How much tax does big business in Australia pay?
The UK Parliament’s Public Affairs Committee has found that companies like Starbucks, Google and Amazon pay no or little tax in the UK and they haven’t for years.
Starbucks for example, despite being ‘highly profitable’ according to its managers, has paid no tax in the UK since 2009. Google and Amazon appear to have used tax treaty countries like Ireland to divert income via Holland to tax havens tax free, or at very, very low rates.
In Australia the situation is not much different.
Google for example has sales sourced in Australia of somewhere between $1 and $2 billion a year, but last year paid either $74,00 in tax or $740,000 depending on who you read.
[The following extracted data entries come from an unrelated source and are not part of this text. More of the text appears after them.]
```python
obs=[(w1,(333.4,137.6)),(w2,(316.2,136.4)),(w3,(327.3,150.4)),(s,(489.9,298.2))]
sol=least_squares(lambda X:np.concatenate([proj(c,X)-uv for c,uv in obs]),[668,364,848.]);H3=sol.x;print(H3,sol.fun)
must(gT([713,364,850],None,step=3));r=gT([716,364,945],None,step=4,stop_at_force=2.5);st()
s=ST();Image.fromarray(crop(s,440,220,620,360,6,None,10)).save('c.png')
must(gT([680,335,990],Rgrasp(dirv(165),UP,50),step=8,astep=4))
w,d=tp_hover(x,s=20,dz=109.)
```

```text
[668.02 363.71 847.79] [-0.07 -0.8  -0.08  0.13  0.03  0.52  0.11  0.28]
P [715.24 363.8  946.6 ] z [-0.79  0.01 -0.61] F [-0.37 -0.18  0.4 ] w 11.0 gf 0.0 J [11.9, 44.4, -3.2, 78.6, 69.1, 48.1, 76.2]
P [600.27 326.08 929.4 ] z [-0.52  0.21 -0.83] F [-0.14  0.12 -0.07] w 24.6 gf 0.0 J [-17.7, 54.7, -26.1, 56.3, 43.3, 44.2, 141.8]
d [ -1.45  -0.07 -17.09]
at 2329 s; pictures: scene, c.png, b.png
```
Either way the amount is derisory, and is a result of new technology outwitting old tax treaty models and concepts.
Google’s Chairman Eric Schmidt has defended its tax avoidance activities around the globe, activities which have seen it funnel almost $10 billion into Bermuda, saving $2 billion in taxes. Here’s what Schmidt told
Bloomberg:
“I am very proud of the structure that we set up. We did it based on the incentives that the governments offered us to operate.”
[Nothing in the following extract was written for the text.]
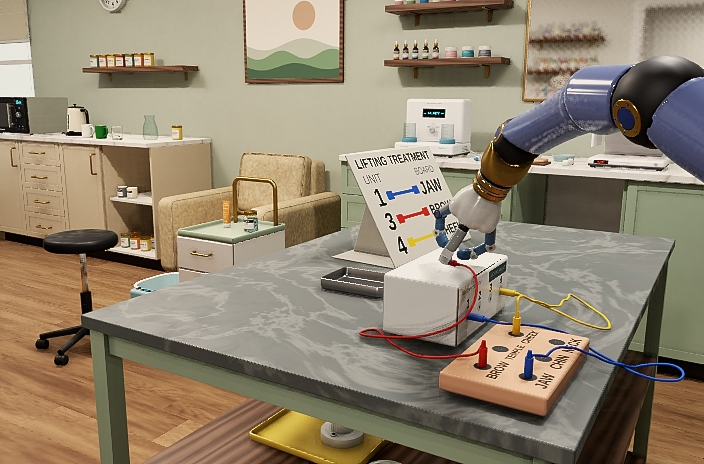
The company isn’t about to turn down big savings in taxes, he said.
“It’s called capitalism,” he said. “We are proudly capitalistic. I’m not confused about this.”
I won’t go into the structure but if you are interested google ‘Dutch sandwich’ and ‘Double Irish’.
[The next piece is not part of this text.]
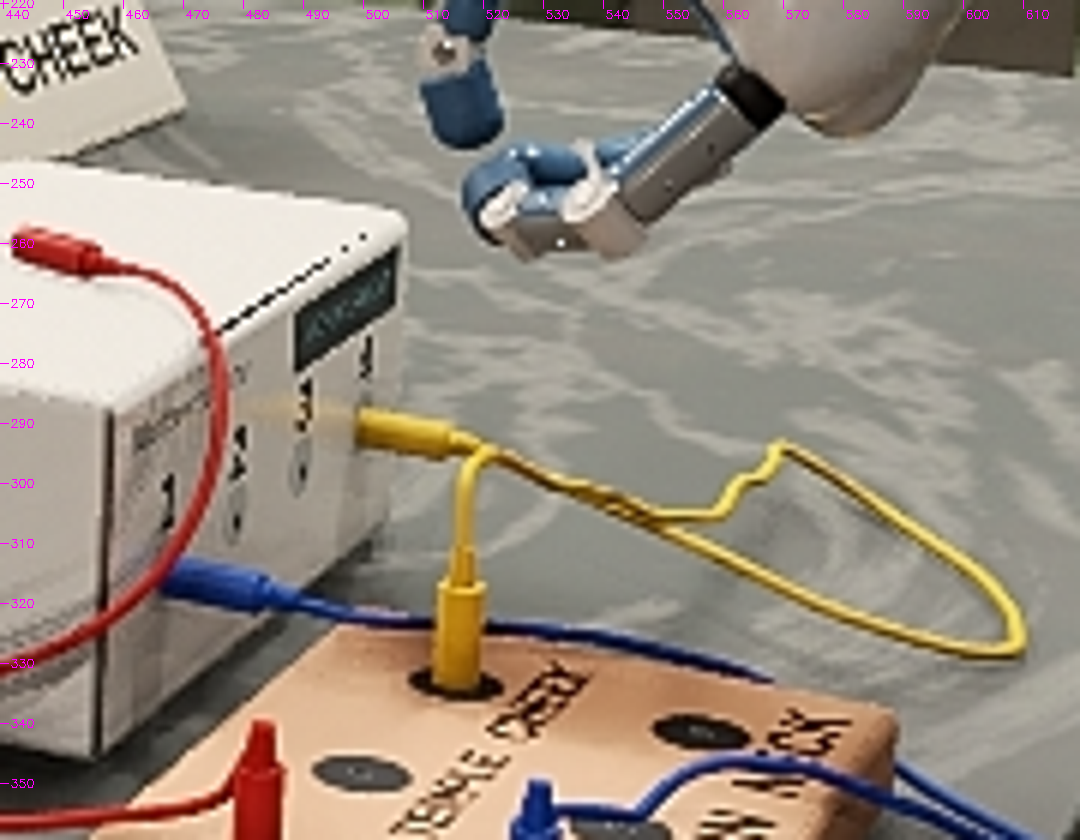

It looks as if Starbucks didn’t use these arrangements but instead paid subsidiaries in other countries above the odds for goods and services, thus shifting the profits to Switzerland and the Netherlands, two ‘respectable’ tax havens. From there the money can find its way into tax havens like Bermuda with no or little tax being levied on the way there. Bermuda of course like most other tax havens has no income tax.
It would be a mistake to think that tax avoidance is just a few bad apples. As Eric Schmidt made clear, tax avoidance is at the heart of capitalism. It is of utmost importance for capitalism to reduce costs. Business views tax not as a contribution to society but as a cost to be cut, much like their wages bill.
In Australia for example, in a speech in February 2010, Deputy Commissioner of Taxation Jim Killaly said that 40 percent of big business (those with a turnover greater than $250 million) had paid no income tax in the income years between 2005 and 2008. He also said twenty percent of those companies were actually making accounting profits.
Let’s individualise it a bit. Twiggy Forrest is one of Australia’s wealthiest men, a mining company owner and executive. His net worth is over $5 billion. Here is what the
Australian Financial Review said on 17 June last year:
Forrest has never signed a corporate income tax cheque for any of the listed companies he has run in the past 16 years.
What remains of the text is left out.